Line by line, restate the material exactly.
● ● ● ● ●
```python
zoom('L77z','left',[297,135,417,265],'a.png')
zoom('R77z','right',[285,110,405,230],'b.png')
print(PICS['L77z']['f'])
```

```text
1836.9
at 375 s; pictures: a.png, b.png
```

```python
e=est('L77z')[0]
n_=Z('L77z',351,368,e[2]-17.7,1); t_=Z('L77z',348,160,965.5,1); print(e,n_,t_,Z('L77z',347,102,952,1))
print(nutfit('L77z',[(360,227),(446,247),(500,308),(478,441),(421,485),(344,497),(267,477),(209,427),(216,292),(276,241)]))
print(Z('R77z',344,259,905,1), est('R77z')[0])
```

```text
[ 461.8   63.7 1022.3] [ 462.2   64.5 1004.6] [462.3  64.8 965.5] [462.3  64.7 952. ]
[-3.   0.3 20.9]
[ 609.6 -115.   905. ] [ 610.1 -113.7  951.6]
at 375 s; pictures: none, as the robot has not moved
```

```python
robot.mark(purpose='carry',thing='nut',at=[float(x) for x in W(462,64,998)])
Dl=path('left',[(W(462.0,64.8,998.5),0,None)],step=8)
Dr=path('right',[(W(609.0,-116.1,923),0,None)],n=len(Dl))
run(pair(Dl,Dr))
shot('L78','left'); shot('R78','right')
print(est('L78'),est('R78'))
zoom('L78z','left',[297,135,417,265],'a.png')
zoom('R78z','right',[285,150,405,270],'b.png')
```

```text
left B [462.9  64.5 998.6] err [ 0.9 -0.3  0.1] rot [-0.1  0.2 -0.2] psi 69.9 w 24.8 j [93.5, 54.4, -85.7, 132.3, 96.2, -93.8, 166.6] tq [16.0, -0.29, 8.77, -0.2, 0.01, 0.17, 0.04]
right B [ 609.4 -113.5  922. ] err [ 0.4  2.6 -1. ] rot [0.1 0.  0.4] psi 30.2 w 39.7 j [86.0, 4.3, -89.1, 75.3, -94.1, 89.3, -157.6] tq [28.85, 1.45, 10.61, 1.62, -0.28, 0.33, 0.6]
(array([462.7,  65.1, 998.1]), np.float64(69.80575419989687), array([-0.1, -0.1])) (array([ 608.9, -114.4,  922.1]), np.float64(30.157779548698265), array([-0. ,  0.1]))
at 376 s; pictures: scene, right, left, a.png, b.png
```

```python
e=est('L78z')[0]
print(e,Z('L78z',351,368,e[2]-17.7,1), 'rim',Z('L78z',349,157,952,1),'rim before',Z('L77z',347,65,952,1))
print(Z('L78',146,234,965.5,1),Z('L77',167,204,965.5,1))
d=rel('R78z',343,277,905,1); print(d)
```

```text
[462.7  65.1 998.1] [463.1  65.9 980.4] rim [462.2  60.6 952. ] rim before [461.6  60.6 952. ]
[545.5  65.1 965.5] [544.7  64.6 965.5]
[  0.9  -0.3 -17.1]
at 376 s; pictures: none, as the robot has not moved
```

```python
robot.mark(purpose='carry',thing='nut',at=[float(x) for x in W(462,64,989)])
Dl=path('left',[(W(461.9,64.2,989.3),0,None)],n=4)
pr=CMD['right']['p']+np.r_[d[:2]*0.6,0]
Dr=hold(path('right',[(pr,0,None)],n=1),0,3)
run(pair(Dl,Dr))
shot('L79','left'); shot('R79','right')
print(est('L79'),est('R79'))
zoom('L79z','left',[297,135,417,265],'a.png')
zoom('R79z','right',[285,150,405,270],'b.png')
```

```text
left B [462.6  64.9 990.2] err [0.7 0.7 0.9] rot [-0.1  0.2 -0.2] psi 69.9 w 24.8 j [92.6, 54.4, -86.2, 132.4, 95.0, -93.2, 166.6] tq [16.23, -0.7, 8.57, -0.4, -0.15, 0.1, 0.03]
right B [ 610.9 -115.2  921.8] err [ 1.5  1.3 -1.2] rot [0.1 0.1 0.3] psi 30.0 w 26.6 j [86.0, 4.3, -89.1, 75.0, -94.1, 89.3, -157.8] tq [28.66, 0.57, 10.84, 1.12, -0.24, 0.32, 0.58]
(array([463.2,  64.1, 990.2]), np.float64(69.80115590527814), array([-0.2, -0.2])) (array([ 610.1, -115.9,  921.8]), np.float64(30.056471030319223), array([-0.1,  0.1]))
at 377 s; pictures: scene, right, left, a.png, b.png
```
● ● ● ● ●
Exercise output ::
```python
zoom('L77z','left',[297,135,417,265],'a.png')
zoom('R77z','right',[285,110,405,230],'b.png')
print(PICS['L77z']['f'])
```

```text
1836.9
at 375 s; pictures: a.png, b.png
```

```python
e=est('L77z')[0]
n_=Z('L77z',351,368,e[2]-17.7,1); t_=Z('L77z',348,160,965.5,1); print(e,n_,t_,Z('L77z',347,102,952,1))
print(nutfit('L77z',[(360,227),(446,247),(500,308),(478,441),(421,485),(344,497),(267,477),(209,427),(216,292),(276,241)]))
print(Z('R77z',344,259,905,1), est('R77z')[0])
```

```text
[ 461.8   63.7 1022.3] [ 462.2   64.5 1004.6] [462.3  64.8 965.5] [462.3  64.7 952. ]
[-3.   0.3 20.9]
[ 609.6 -115.   905. ] [ 610.1 -113.7  951.6]
at 375 s; pictures: none, as the robot has not moved
```

```python
robot.mark(purpose='carry',thing='nut',at=[float(x) for x in W(462,64,998)])
Dl=path('left',[(W(462.0,64.8,998.5),0,None)],step=8)
Dr=path('right',[(W(609.0,-116.1,923),0,None)],n=len(Dl))
run(pair(Dl,Dr))
shot('L78','left'); shot('R78','right')
print(est('L78'),est('R78'))
zoom('L78z','left',[297,135,417,265],'a.png')
zoom('R78z','right',[285,150,405,270],'b.png')
```

```text
left B [462.9  64.5 998.6] err [ 0.9 -0.3  0.1] rot [-0.1  0.2 -0.2] psi 69.9 w 24.8 j [93.5, 54.4, -85.7, 132.3, 96.2, -93.8, 166.6] tq [16.0, -0.29, 8.77, -0.2, 0.01, 0.17, 0.04]
right B [ 609.4 -113.5  922. ] err [ 0.4  2.6 -1. ] rot [0.1 0.  0.4] psi 30.2 w 39.7 j [86.0, 4.3, -89.1, 75.3, -94.1, 89.3, -157.6] tq [28.85, 1.45, 10.61, 1.62, -0.28, 0.33, 0.6]
(array([462.7,  65.1, 998.1]), np.float64(69.80575419989687), array([-0.1, -0.1])) (array([ 608.9, -114.4,  922.1]), np.float64(30.157779548698265), array([-0. ,  0.1]))
at 376 s; pictures: scene, right, left, a.png, b.png
```

```python
e=est('L78z')[0]
print(e,Z('L78z',351,368,e[2]-17.7,1), 'rim',Z('L78z',349,157,952,1),'rim before',Z('L77z',347,65,952,1))
print(Z('L78',146,234,965.5,1),Z('L77',167,204,965.5,1))
d=rel('R78z',343,277,905,1); print(d)
```

```text
[462.7  65.1 998.1] [463.1  65.9 980.4] rim [462.2  60.6 952. ] rim before [461.6  60.6 952. ]
[545.5  65.1 965.5] [544.7  64.6 965.5]
[  0.9  -0.3 -17.1]
at 376 s; pictures: none, as the robot has not moved
```

```python
robot.mark(purpose='carry',thing='nut',at=[float(x) for x in W(462,64,989)])
Dl=path('left',[(W(461.9,64.2,989.3),0,None)],n=4)
pr=CMD['right']['p']+np.r_[d[:2]*0.6,0]
Dr=hold(path('right',[(pr,0,None)],n=1),0,3)
run(pair(Dl,Dr))
shot('L79','left'); shot('R79','right')
print(est('L79'),est('R79'))
zoom('L79z','left',[297,135,417,265],'a.png')
zoom('R79z','right',[285,150,405,270],'b.png')
```

```text
left B [462.6  64.9 990.2] err [0.7 0.7 0.9] rot [-0.1  0.2 -0.2] psi 69.9 w 24.8 j [92.6, 54.4, -86.2, 132.4, 95.0, -93.2, 166.6] tq [16.23, -0.7, 8.57, -0.4, -0.15, 0.1, 0.03]
right B [ 610.9 -115.2  921.8] err [ 1.5  1.3 -1.2] rot [0.1 0.1 0.3] psi 30.0 w 26.6 j [86.0, 4.3, -89.1, 75.0, -94.1, 89.3, -157.8] tq [28.66, 0.57, 10.84, 1.12, -0.24, 0.32, 0.58]
(array([463.2,  64.1, 990.2]), np.float64(69.80115590527814), array([-0.2, -0.2])) (array([ 610.1, -115.9,  921.8]), np.float64(30.056471030319223), array([-0.1,  0.1]))
at 377 s; pictures: scene, right, left, a.png, b.png
```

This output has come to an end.